Guilt free consumption erreicht alle Branchen

Dieser Trend ist branchenübergreifend zu beobachten: Burger-Restaurants wie das „Burgerlich“, setzen auf regionale Zutaten und im Haus frisch gewolfte Patties von glücklichen Kühen – so isst das gute Gewissen gleich mit. In der Modeindustrie – einer Branche, in der Konsum und Schuld fast untrennbar sind – setzt G-Star mit seiner Jeanskollektion „Raw for the Oceans“ einen neuen Standard. In jeder Hose sind sieben Plastikflaschen verarbeitet. Das aus Ozean-Müll gewonnene Recycling-Garn soll langfristig in die gesamte Kollektion integriert werden.

Im Finanzsektor gilt die GLS Bank als Paradebeispiel für die transparente Geldvergabe. Finanzinstitute wie die Umwelt-Bank, Ethik-Bank und Triodos- Bank setzen die Branchenriesen unter Druck. Beim Start-Up „Bonsum“ basiert das gesamte Geschäftsmodell auf dem „Gute-Gewissen-Trend“, der Guilt free consumption. Unter dem Motto „Shopping for a better World” bietet die Online-Plattform von Lebensmitteln über Lifestyle-Artikel bis hin zu Finanz-Dienstleistungen nur Produkte, die verantwortungsbewusstes Einkaufen sicherstellen.

Von Sexappeal zu Nachhaltigkeit

Um langfristig erfolgreich zu bleiben, ist es für Marken unumgänglich, sich entsprechend dem Wertewandel der Gesellschaft zu verändern. Wenn vor Jahren noch Coolness und Sexappeal klassische Markenwerte und Kommunikationsinhalte waren, so ist heute Nachhaltigkeit der Wachstumstreiber für Unternehmen. Jedoch reicht es nicht, dem Harmoniebedürfnis und der Sehnsucht nach einer heilen Welt mit bloßem Greenwashing zu begegnen. Vielmehr ist es relevant, die Leistung bzw. das Produkt in direkten Zusammenhang mit der guten Tat zu stellen. Keinen Gast interessiert der Öko-Strom im Steakhouse. Das Opfer, das eine Marke für den Kunden, die Gesellschaft und die Umwelt bringt, soll konstruktiv und nicht nur kosmetisch sein.

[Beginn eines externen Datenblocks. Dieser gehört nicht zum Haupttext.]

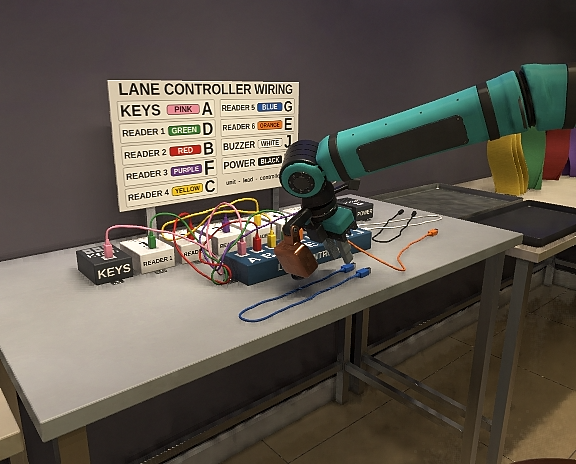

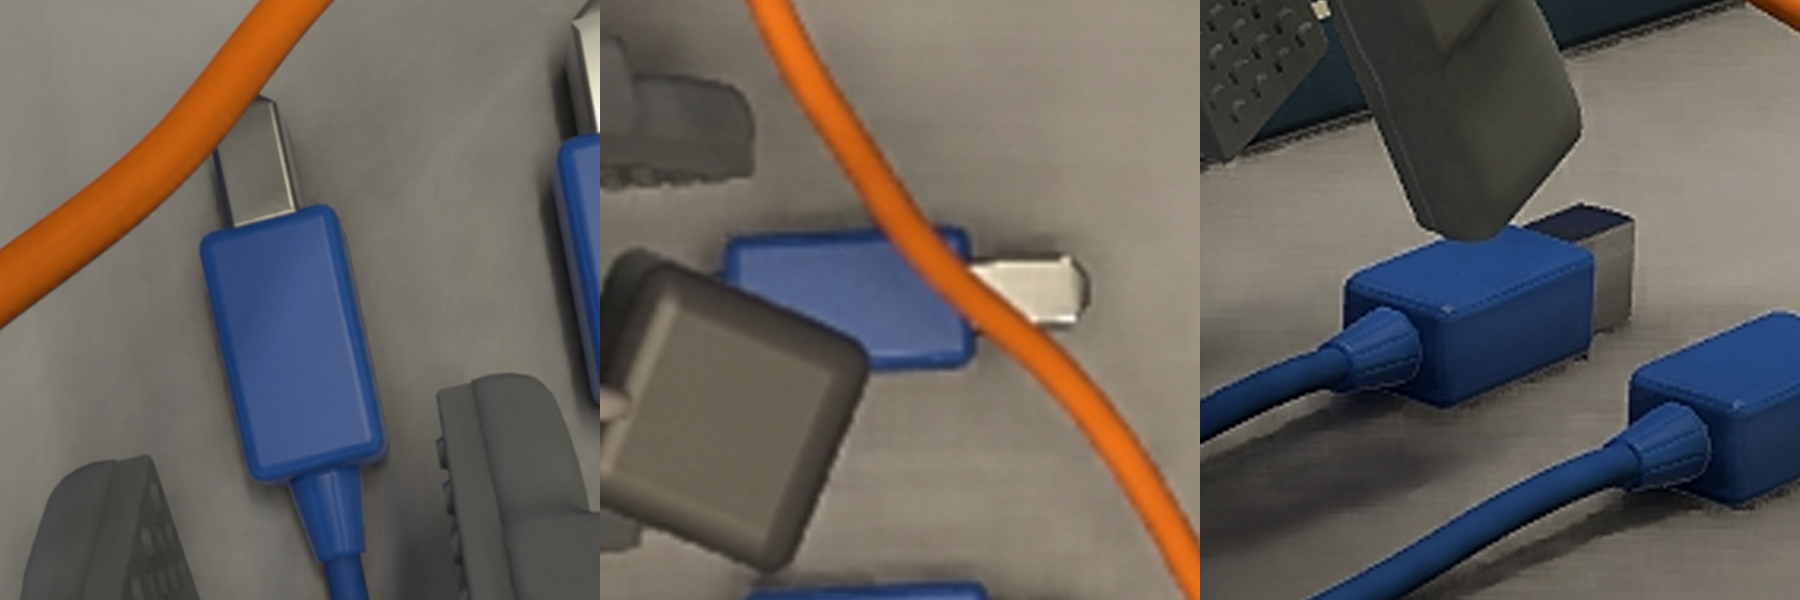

Die Herausforderung für Unternehmen liegt zum einen darin, einen sinnvollen und effektiven Weg zwischen Missionseifer und Opportunismus zu finden, um den Kundenwünschen nach Fairtrade, Hühnerglück und Klimaschutz gerecht zu werden und sich gleichzeitig langfristig am Markt zu differenzieren und zu profilieren. Zum anderen fordern Konsumenten, dass Marken weiterhin ihrer ursprünglichen Leistung gerecht werden. Nachhaltige Produkte sollen genauso gut sein wie ihre „schuldigen“ Vorgänger. Der Konsument will nicht die Welt verbessern – Unternehmen sollen diese Aufgabe übernehmen und so den schuldfreien Konsumrausch ermöglichen. Die Frage ist, welche Marke traut sich hier zuerst den Kunden mit in die Pflicht zu nehmen und auch von ihm Zugeständnisse für eine bessere Welt zu verlangen?